An
IncrementalJob that consumes partitioned input data and produces
output data having the same partitions.
Typically this is used in conjunction with
AbstractPartitionCollapsingIncrementalJobwhen computing aggregates over sliding windows. A partition-preserving job can perform
initial aggregation per-day, which can then be consumed by a partition-collapsing job to
produce the final aggregates over the time window.
Only Avro is supported for the input, intermediate, and output data.
Implementations of this class must provide key, intermediate value, and output value schemas.
The key and intermediate value schemas define the output for the mapper and combiner.
The key and output value schemas define the output for the reducer.
These are defined by overriding
#getKeySchema(),
#getIntermediateValueSchema(),
and
#getOutputValueSchema().
Implementations must also provide a mapper by overriding
#getMapper() and an accumulator
for the reducer by overriding
#getReducerAccumulator(). An optional combiner may be
provided by overriding
#getCombinerAccumulator(). For the combiner to be used
the property use.combiner must also be set to true.
The distinguishing feature this type of job is that the input partitioning is preserved in the ouput.
The data from each partition is processed independently of other partitions and then output separately.
For example, input that is partitioned by day can be aggregated by day and then output by day.
This is achieved by attaching a long value to each key, which represents the partition, so that the reducer
receives data grouped by the key and partition together. Multiple outputs are then used so that the output
will have the same partitions as the input.
The input path can be provided either through the property input.path
or by calling
#setInputPaths(List). If multiple input paths are provided then
this implicitly means a join is to be performed. Multiple input paths can be provided via
properties by prefixing each with input.path., such as input.path.first
and input.path.second.
Input data must be partitioned by day according to the naming convention yyyy/MM/dd.
The output path can be provided either through the property output.path
or by calling
#setOutputPath(Path).
Output data will be written using the same naming convention as the input, namely yyyy/MM/dd, where the date used
to format the output path is the same the date for the input it was derived from.
For example, if the desired time range to process is 2013/01/01 through 2013/01/14,
then the output will be named 2013/01/01 through 2013/01/14.
By default the job will fail if any input data in the desired time window is missing. This can be overriden by setting
fail.on.missing to false.
The job will not process input for which a corresponding output already exists. For example, if the desired date
range is 2013/01/01 through 2013/01/14 and the outputs 2013/01/01 through 2013/01/12 exist, then only
2013/01/13 and 2013/01/14 will be processed and only 2013/01/13 and 2013/01/14 will be produced.
The number of paths in the output to retain can be configured through the property retention.count,
or by calling
#setRetentionCount(Integer). When this property is set only the latest paths in the output
will be kept; the remainder will be removed. By default there is no retention count set so all output paths are kept.
The inputs to process can be controlled by defining a desired date range. By default the job will process all input
data available. To limit the number of days of input to process one can set the property num.days
or call
#setNumDays(Integer). This would define a processing window with the same number of days,
where the end date of the window is the latest available input and the start date is num.days ago.
Only inputs within this window would be processed.
Because the end date is the same as the latest available input, as new input data becomes available the end of the
window will advance forward to include it. The end date can be adjusted backwards relative to the latest input
through the property days.ago, or by calling
#setDaysAgo(Integer). This subtracts as many days
from the latest available input date to determine the end date.
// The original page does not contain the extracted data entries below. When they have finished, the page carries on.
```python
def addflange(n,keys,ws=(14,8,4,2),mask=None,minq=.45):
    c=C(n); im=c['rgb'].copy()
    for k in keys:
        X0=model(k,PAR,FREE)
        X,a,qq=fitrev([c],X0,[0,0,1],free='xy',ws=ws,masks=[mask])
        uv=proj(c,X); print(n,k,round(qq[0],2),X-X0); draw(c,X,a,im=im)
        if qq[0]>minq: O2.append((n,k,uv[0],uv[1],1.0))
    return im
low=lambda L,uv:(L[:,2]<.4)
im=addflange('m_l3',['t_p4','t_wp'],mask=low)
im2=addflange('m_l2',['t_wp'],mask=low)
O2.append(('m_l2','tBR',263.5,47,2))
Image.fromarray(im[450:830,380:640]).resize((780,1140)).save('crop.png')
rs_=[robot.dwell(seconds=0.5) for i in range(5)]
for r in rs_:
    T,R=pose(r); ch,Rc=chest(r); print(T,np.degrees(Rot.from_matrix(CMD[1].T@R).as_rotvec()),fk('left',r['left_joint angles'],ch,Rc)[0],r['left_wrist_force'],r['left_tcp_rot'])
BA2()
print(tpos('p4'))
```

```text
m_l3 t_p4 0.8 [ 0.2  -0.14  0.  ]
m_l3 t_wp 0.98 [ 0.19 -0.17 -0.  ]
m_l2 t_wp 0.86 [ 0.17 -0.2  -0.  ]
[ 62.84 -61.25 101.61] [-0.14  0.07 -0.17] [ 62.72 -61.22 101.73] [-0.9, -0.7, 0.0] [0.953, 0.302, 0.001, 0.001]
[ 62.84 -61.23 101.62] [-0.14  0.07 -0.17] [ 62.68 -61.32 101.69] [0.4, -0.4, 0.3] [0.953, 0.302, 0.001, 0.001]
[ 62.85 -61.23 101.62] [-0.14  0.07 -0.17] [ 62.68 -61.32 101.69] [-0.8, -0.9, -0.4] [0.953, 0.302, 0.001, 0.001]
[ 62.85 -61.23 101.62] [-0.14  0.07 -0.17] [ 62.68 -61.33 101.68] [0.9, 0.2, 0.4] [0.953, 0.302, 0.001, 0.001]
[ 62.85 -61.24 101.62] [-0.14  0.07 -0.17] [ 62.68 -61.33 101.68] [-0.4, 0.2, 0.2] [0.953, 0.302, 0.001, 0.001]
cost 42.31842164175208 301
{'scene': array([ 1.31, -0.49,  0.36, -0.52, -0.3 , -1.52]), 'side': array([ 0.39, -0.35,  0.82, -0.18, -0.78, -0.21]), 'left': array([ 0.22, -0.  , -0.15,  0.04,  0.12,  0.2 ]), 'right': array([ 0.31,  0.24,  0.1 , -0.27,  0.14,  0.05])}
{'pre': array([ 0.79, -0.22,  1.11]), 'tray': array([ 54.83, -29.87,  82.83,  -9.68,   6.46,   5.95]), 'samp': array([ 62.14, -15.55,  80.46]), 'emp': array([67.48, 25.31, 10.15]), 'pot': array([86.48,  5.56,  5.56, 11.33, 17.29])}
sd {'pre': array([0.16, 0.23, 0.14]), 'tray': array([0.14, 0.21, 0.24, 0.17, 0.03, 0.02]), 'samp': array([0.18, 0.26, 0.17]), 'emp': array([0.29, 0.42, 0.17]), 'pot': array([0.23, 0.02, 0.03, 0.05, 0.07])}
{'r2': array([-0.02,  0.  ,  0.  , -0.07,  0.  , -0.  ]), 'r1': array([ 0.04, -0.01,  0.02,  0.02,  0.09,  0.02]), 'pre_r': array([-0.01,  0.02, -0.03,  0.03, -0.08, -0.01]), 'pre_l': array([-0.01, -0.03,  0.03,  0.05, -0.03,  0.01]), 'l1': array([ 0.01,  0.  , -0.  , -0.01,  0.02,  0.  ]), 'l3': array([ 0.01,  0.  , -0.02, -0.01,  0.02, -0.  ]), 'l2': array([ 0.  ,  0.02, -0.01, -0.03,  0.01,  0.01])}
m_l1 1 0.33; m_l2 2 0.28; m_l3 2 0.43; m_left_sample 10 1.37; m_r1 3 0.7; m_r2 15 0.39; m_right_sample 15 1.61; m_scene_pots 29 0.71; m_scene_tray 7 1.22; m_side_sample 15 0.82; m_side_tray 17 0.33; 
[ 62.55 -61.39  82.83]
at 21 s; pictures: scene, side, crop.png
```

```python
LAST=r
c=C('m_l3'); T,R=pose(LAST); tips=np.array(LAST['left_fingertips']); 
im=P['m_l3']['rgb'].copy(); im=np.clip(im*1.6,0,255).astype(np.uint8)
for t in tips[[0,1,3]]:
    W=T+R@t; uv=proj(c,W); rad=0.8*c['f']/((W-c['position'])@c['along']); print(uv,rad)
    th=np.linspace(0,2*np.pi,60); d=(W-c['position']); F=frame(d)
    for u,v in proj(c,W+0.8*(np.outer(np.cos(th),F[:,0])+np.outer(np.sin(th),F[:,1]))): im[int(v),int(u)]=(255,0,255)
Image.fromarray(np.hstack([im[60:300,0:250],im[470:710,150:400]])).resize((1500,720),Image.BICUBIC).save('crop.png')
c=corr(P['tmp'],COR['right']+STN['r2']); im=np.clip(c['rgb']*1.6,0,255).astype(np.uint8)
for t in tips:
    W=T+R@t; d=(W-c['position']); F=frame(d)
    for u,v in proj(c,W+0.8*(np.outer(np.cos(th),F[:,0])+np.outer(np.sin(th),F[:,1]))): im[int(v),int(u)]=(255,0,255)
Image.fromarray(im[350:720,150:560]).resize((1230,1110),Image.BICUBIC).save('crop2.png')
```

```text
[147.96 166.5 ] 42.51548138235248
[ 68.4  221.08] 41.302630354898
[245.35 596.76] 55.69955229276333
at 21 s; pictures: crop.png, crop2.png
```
The start date or end date can also be fixed
by setting the properties start.date or end.date, or by calling
#setStartDate(Date)or
#setEndDate(Date).
The number of reducers to use is automatically determined based on the size of the data to process.
The total size is computed and then divided by the value of the property num.reducers.bytes.per.reducer, which
defaults to 256 MB. This is the number of reducers that will be used.
The number of reducers can also be set to a fixed value through the property num.reducers.
This type of job is capable of performing its work over multiple iterations.
The number of days to process at a time can be limited by setting the property max.days.to.process,
or by calling
#setMaxToProcess(Integer). The default is 90 days.
This can be useful when there are restrictions on how many tasks
can be used by a single MapReduce job in the cluster. When this property is set, the job will process no more than
this many days at a time, and it will perform one or more iterations if necessary to complete the work.
The number of iterations can be limited by setting the property max.iterations, or by calling
#setMaxIterations(Integer).
If the number of iterations is exceeded the job will fail. By default the maximum number of iterations is 20.
Hadoop configuration may be provided by setting a property with the prefix hadoop-conf..
For example, mapred.min.split.size can be configured by setting property
hadoop-conf.mapred.min.split.size to the desired value.